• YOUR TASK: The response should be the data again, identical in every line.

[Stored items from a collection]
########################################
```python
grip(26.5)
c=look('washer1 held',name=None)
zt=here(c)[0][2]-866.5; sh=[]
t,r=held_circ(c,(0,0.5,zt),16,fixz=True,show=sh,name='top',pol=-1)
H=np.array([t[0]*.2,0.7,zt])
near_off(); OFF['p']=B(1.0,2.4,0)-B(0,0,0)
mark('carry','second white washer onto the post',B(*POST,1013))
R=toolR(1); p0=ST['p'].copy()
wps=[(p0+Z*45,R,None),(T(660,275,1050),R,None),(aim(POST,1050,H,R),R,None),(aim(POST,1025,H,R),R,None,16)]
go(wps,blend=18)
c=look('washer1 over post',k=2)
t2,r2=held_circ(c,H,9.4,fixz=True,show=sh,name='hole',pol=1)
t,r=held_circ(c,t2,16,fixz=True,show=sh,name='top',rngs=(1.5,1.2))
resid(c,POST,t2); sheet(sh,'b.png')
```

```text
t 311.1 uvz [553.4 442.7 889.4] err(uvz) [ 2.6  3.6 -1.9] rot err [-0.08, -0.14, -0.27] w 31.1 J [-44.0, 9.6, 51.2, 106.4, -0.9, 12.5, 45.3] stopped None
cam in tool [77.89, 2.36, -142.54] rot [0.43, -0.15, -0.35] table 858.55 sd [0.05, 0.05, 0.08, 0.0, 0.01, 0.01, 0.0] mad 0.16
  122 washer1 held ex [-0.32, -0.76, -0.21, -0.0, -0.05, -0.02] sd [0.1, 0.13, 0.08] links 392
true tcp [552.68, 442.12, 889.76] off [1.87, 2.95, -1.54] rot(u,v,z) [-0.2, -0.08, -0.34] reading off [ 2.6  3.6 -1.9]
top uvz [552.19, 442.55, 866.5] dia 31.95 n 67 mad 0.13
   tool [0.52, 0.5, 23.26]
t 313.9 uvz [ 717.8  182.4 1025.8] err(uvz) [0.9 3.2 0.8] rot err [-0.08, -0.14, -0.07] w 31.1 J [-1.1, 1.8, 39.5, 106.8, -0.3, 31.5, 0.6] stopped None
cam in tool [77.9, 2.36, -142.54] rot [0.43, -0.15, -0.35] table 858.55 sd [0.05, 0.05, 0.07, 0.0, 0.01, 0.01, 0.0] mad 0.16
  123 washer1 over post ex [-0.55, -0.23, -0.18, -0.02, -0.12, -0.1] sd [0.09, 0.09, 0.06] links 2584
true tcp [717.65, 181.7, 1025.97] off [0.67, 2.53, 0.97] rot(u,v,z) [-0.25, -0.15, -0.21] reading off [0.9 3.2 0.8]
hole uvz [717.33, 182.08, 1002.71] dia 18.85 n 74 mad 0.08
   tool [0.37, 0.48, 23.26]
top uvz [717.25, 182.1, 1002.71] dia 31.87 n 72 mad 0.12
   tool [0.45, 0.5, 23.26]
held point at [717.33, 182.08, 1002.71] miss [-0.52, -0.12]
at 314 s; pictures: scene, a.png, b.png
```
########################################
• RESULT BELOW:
```python
grip(26.5)
c=look('washer1 held',name=None)
zt=here(c)[0][2]-866.5; sh=[]
t,r=held_circ(c,(0,0.5,zt),16,fixz=True,show=sh,name='top',pol=-1)
H=np.array([t[0]*.2,0.7,zt])
near_off(); OFF['p']=B(1.0,2.4,0)-B(0,0,0)
mark('carry','second white washer onto the post',B(*POST,1013))
R=toolR(1); p0=ST['p'].copy()
wps=[(p0+Z*45,R,None),(T(660,275,1050),R,None),(aim(POST,1050,H,R),R,None),(aim(POST,1025,H,R),R,None,16)]
go(wps,blend=18)
c=look('washer1 over post',k=2)
t2,r2=held_circ(c,H,9.4,fixz=True,show=sh,name='hole',pol=1)
t,r=held_circ(c,t2,16,fixz=True,show=sh,name='top',rngs=(1.5,1.2))
resid(c,POST,t2); sheet(sh,'b.png')
```

```text
t 311.1 uvz [553.4 442.7 889.4] err(uvz) [ 2.6  3.6 -1.9] rot err [-0.08, -0.14, -0.27] w 31.1 J [-44.0, 9.6, 51.2, 106.4, -0.9, 12.5, 45.3] stopped None
cam in tool [77.89, 2.36, -142.54] rot [0.43, -0.15, -0.35] table 858.55 sd [0.05, 0.05, 0.08, 0.0, 0.01, 0.01, 0.0] mad 0.16
  122 washer1 held ex [-0.32, -0.76, -0.21, -0.0, -0.05, -0.02] sd [0.1, 0.13, 0.08] links 392
true tcp [552.68, 442.12, 889.76] off [1.87, 2.95, -1.54] rot(u,v,z) [-0.2, -0.08, -0.34] reading off [ 2.6  3.6 -1.9]
top uvz [552.19, 442.55, 866.5] dia 31.95 n 67 mad 0.13
   tool [0.52, 0.5, 23.26]
t 313.9 uvz [ 717.8  182.4 1025.8] err(uvz) [0.9 3.2 0.8] rot err [-0.08, -0.14, -0.07] w 31.1 J [-1.1, 1.8, 39.5, 106.8, -0.3, 31.5, 0.6] stopped None
cam in tool [77.9, 2.36, -142.54] rot [0.43, -0.15, -0.35] table 858.55 sd [0.05, 0.05, 0.07, 0.0, 0.01, 0.01, 0.0] mad 0.16
  123 washer1 over post ex [-0.55, -0.23, -0.18, -0.02, -0.12, -0.1] sd [0.09, 0.09, 0.06] links 2584
true tcp [717.65, 181.7, 1025.97] off [0.67, 2.53, 0.97] rot(u,v,z) [-0.25, -0.15, -0.21] reading off [0.9 3.2 0.8]
hole uvz [717.33, 182.08, 1002.71] dia 18.85 n 74 mad 0.08
   tool [0.37, 0.48, 23.26]
top uvz [717.25, 182.1, 1002.71] dia 31.87 n 72 mad 0.12
   tool [0.45, 0.5, 23.26]
held point at [717.33, 182.08, 1002.71] miss [-0.52, -0.12]
at 314 s; pictures: scene, a.png, b.png
```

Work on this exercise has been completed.